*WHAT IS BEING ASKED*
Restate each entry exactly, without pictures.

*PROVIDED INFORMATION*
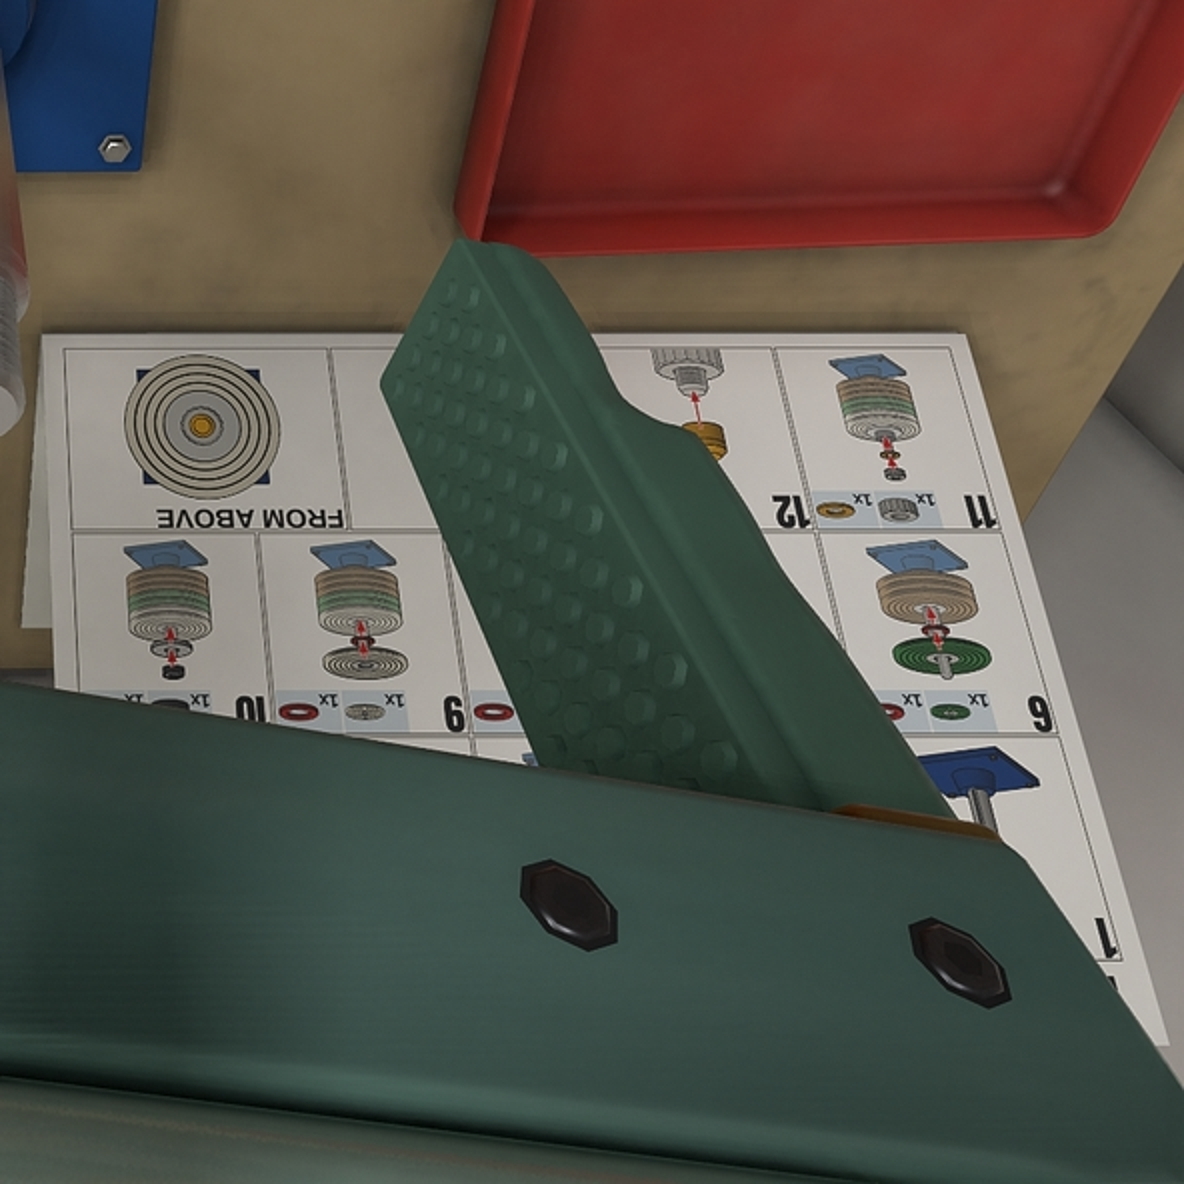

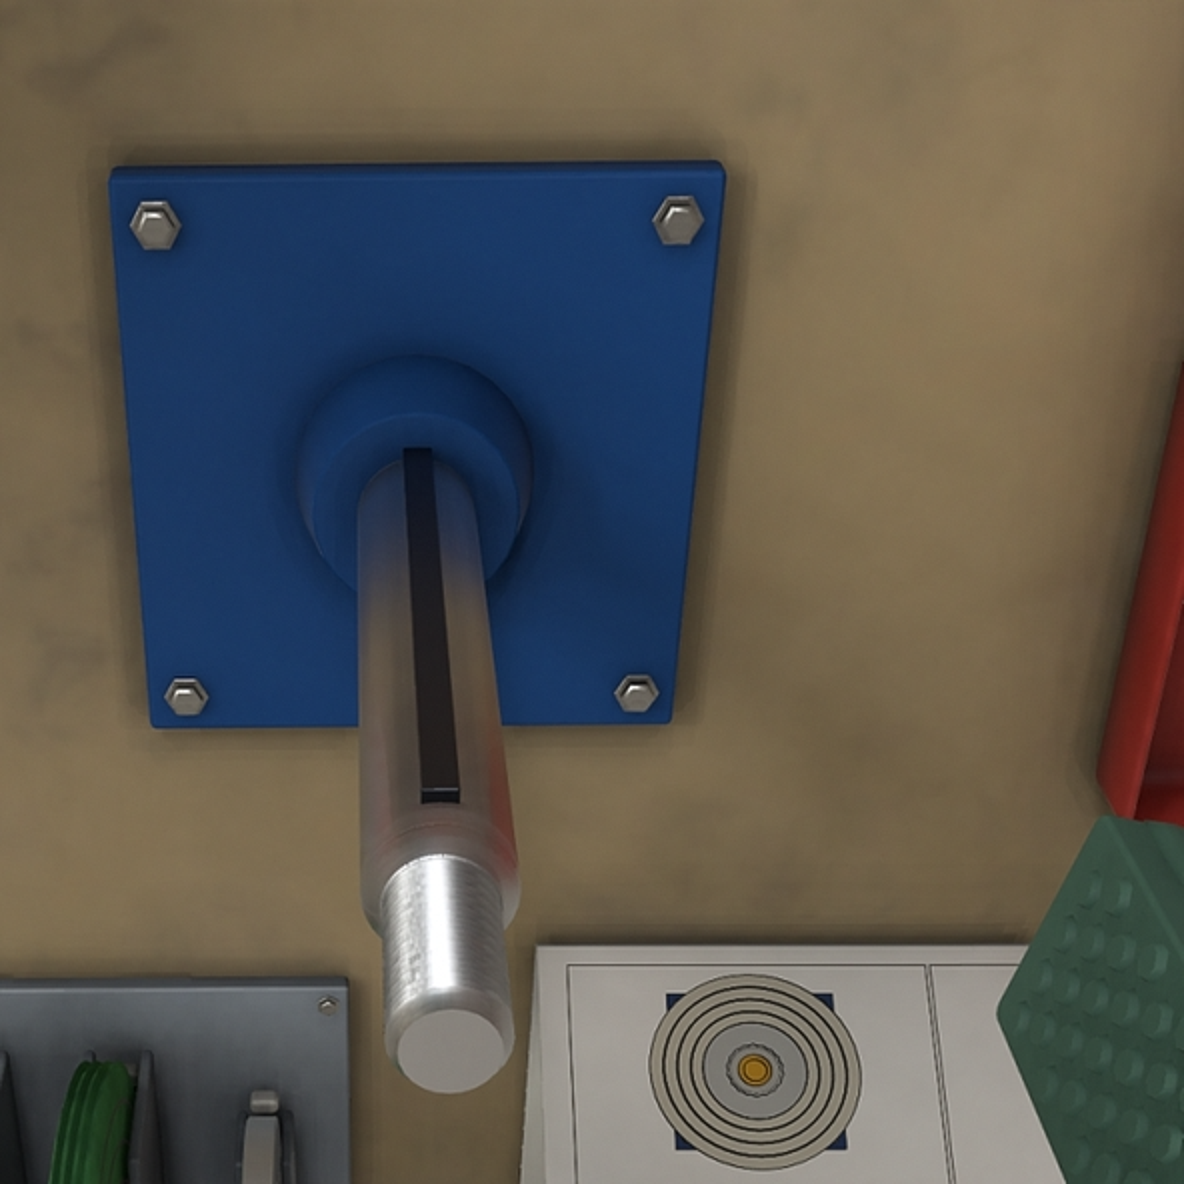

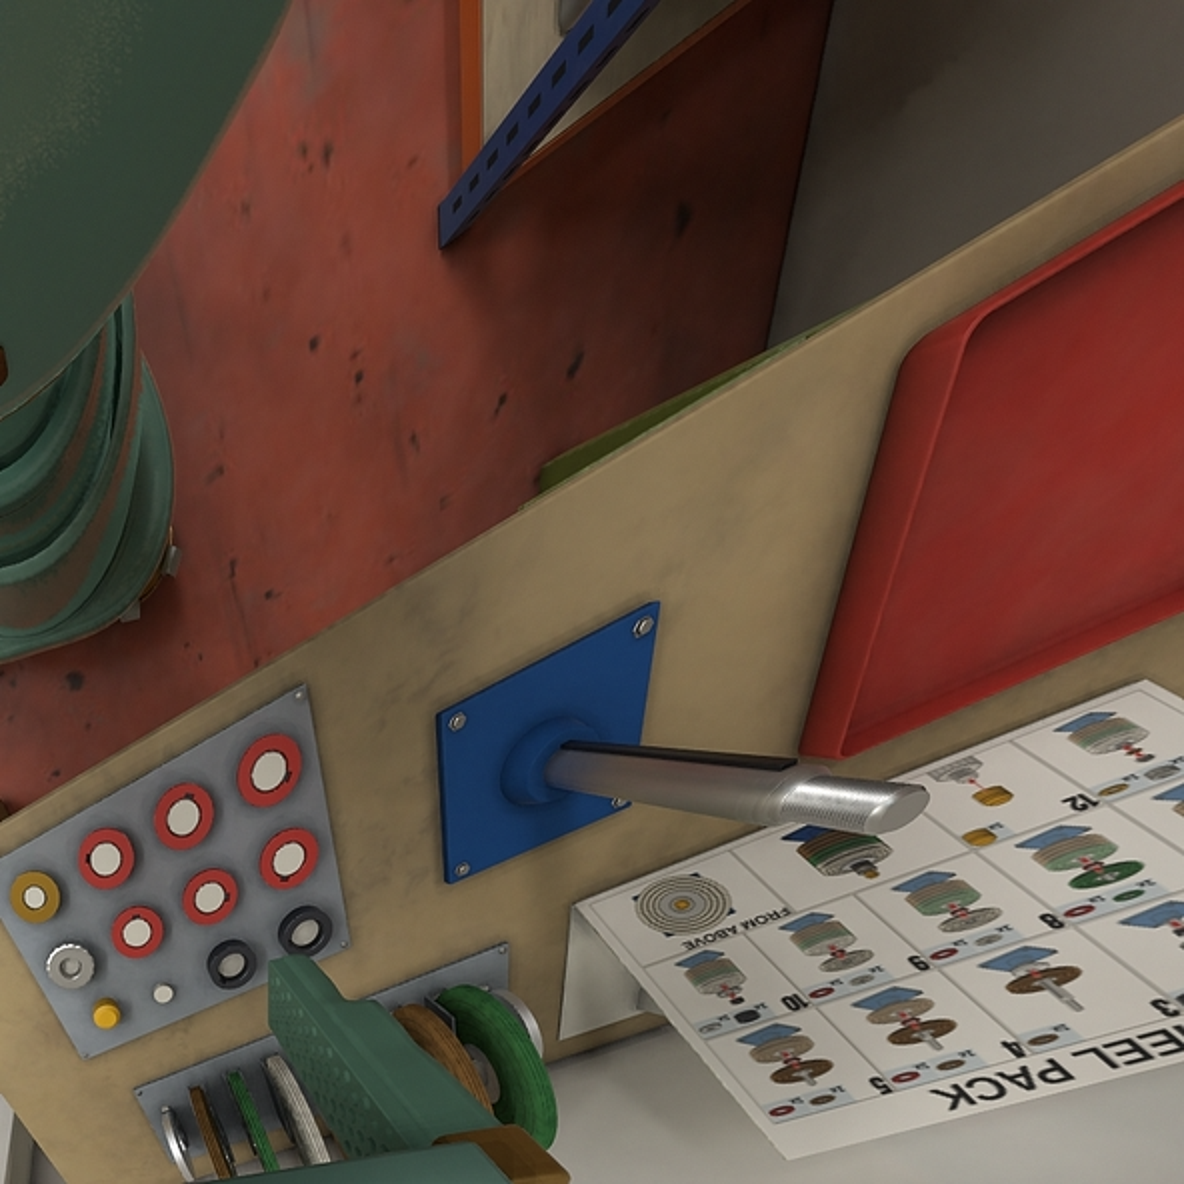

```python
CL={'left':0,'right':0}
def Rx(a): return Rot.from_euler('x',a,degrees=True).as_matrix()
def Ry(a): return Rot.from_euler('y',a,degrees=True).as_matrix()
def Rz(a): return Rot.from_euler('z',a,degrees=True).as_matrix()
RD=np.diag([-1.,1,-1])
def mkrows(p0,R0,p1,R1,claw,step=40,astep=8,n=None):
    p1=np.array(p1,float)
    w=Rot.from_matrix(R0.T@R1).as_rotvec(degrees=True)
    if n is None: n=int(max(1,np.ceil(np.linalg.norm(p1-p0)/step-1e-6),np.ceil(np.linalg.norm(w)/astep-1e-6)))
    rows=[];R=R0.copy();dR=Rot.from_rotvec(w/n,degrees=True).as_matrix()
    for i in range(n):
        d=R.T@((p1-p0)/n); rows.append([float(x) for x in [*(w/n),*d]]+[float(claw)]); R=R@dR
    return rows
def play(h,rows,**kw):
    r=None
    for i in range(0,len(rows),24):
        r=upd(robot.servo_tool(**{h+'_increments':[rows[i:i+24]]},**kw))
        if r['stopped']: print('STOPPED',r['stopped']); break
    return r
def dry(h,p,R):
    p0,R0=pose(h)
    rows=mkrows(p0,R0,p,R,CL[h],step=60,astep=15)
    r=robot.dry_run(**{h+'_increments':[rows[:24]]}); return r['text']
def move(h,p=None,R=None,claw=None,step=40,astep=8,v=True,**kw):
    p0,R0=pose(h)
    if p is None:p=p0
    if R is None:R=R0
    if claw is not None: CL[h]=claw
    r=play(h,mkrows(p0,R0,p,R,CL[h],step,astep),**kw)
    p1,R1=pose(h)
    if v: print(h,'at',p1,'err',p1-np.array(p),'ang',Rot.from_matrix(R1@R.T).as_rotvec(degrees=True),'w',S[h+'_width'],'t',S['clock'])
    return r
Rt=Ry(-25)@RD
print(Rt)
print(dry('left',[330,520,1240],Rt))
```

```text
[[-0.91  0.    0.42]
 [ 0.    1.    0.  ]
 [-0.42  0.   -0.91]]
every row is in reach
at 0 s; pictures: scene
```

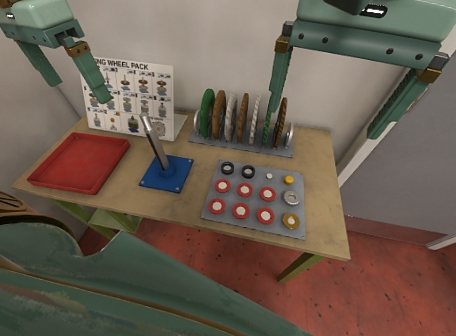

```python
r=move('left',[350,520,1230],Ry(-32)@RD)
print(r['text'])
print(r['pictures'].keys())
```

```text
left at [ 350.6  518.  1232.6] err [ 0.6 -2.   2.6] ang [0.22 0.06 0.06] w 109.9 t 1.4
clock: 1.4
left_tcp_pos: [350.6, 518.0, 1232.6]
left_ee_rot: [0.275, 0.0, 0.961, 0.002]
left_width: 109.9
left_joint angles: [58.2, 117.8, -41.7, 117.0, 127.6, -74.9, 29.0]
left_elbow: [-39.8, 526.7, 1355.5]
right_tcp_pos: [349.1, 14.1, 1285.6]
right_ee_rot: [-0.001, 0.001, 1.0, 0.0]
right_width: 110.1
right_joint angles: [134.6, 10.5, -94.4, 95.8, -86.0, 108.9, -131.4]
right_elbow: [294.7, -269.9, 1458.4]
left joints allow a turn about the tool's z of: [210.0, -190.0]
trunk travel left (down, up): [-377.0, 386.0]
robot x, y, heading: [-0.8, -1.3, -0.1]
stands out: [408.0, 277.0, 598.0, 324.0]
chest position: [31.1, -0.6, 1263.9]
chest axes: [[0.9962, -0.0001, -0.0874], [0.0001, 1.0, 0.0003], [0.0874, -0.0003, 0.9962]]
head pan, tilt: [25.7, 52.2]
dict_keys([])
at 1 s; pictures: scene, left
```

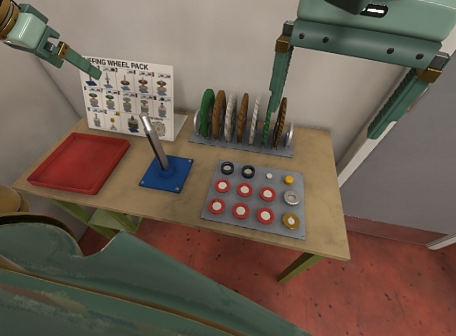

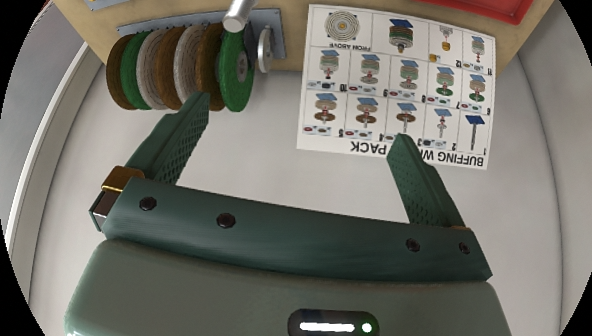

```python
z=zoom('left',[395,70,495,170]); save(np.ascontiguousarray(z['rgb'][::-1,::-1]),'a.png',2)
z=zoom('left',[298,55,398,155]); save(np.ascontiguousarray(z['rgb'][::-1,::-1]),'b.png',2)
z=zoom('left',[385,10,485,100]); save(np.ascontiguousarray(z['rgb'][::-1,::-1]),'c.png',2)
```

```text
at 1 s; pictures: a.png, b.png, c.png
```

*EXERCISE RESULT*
```python
CL={'left':0,'right':0}
def Rx(a): return Rot.from_euler('x',a,degrees=True).as_matrix()
def Ry(a): return Rot.from_euler('y',a,degrees=True).as_matrix()
def Rz(a): return Rot.from_euler('z',a,degrees=True).as_matrix()
RD=np.diag([-1.,1,-1])
def mkrows(p0,R0,p1,R1,claw,step=40,astep=8,n=None):
    p1=np.array(p1,float)
    w=Rot.from_matrix(R0.T@R1).as_rotvec(degrees=True)
    if n is None: n=int(max(1,np.ceil(np.linalg.norm(p1-p0)/step-1e-6),np.ceil(np.linalg.norm(w)/astep-1e-6)))
    rows=[];R=R0.copy();dR=Rot.from_rotvec(w/n,degrees=True).as_matrix()
    for i in range(n):
        d=R.T@((p1-p0)/n); rows.append([float(x) for x in [*(w/n),*d]]+[float(claw)]); R=R@dR
    return rows
def play(h,rows,**kw):
    r=None
    for i in range(0,len(rows),24):
        r=upd(robot.servo_tool(**{h+'_increments':[rows[i:i+24]]},**kw))
        if r['stopped']: print('STOPPED',r['stopped']); break
    return r
def dry(h,p,R):
    p0,R0=pose(h)
    rows=mkrows(p0,R0,p,R,CL[h],step=60,astep=15)
    r=robot.dry_run(**{h+'_increments':[rows[:24]]}); return r['text']
def move(h,p=None,R=None,claw=None,step=40,astep=8,v=True,**kw):
    p0,R0=pose(h)
    if p is None:p=p0
    if R is None:R=R0
    if claw is not None: CL[h]=claw
    r=play(h,mkrows(p0,R0,p,R,CL[h],step,astep),**kw)
    p1,R1=pose(h)
    if v: print(h,'at',p1,'err',p1-np.array(p),'ang',Rot.from_matrix(R1@R.T).as_rotvec(degrees=True),'w',S[h+'_width'],'t',S['clock'])
    return r
Rt=Ry(-25)@RD
print(Rt)
print(dry('left',[330,520,1240],Rt))
```

```text
[[-0.91  0.    0.42]
 [ 0.    1.    0.  ]
 [-0.42  0.   -0.91]]
every row is in reach
at 0 s; pictures: scene
```


```python
r=move('left',[350,520,1230],Ry(-32)@RD)
print(r['text'])
print(r['pictures'].keys())
```

```text
left at [ 350.6  518.  1232.6] err [ 0.6 -2.   2.6] ang [0.22 0.06 0.06] w 109.9 t 1.4
clock: 1.4
left_tcp_pos: [350.6, 518.0, 1232.6]
left_ee_rot: [0.275, 0.0, 0.961, 0.002]
left_width: 109.9
left_joint angles: [58.2, 117.8, -41.7, 117.0, 127.6, -74.9, 29.0]
left_elbow: [-39.8, 526.7, 1355.5]
right_tcp_pos: [349.1, 14.1, 1285.6]
right_ee_rot: [-0.001, 0.001, 1.0, 0.0]
right_width: 110.1
right_joint angles: [134.6, 10.5, -94.4, 95.8, -86.0, 108.9, -131.4]
right_elbow: [294.7, -269.9, 1458.4]
left joints allow a turn about the tool's z of: [210.0, -190.0]
trunk travel left (down, up): [-377.0, 386.0]
robot x, y, heading: [-0.8, -1.3, -0.1]
stands out: [408.0, 277.0, 598.0, 324.0]
chest position: [31.1, -0.6, 1263.9]
chest axes: [[0.9962, -0.0001, -0.0874], [0.0001, 1.0, 0.0003], [0.0874, -0.0003, 0.9962]]
head pan, tilt: [25.7, 52.2]
dict_keys([])
at 1 s; pictures: scene, left
```



```python
z=zoom('left',[395,70,495,170]); save(np.ascontiguousarray(z['rgb'][::-1,::-1]),'a.png',2)
z=zoom('left',[298,55,398,155]); save(np.ascontiguousarray(z['rgb'][::-1,::-1]),'b.png',2)
z=zoom('left',[385,10,485,100]); save(np.ascontiguousarray(z['rgb'][::-1,::-1]),'c.png',2)
```

```text
at 1 s; pictures: a.png, b.png, c.png
```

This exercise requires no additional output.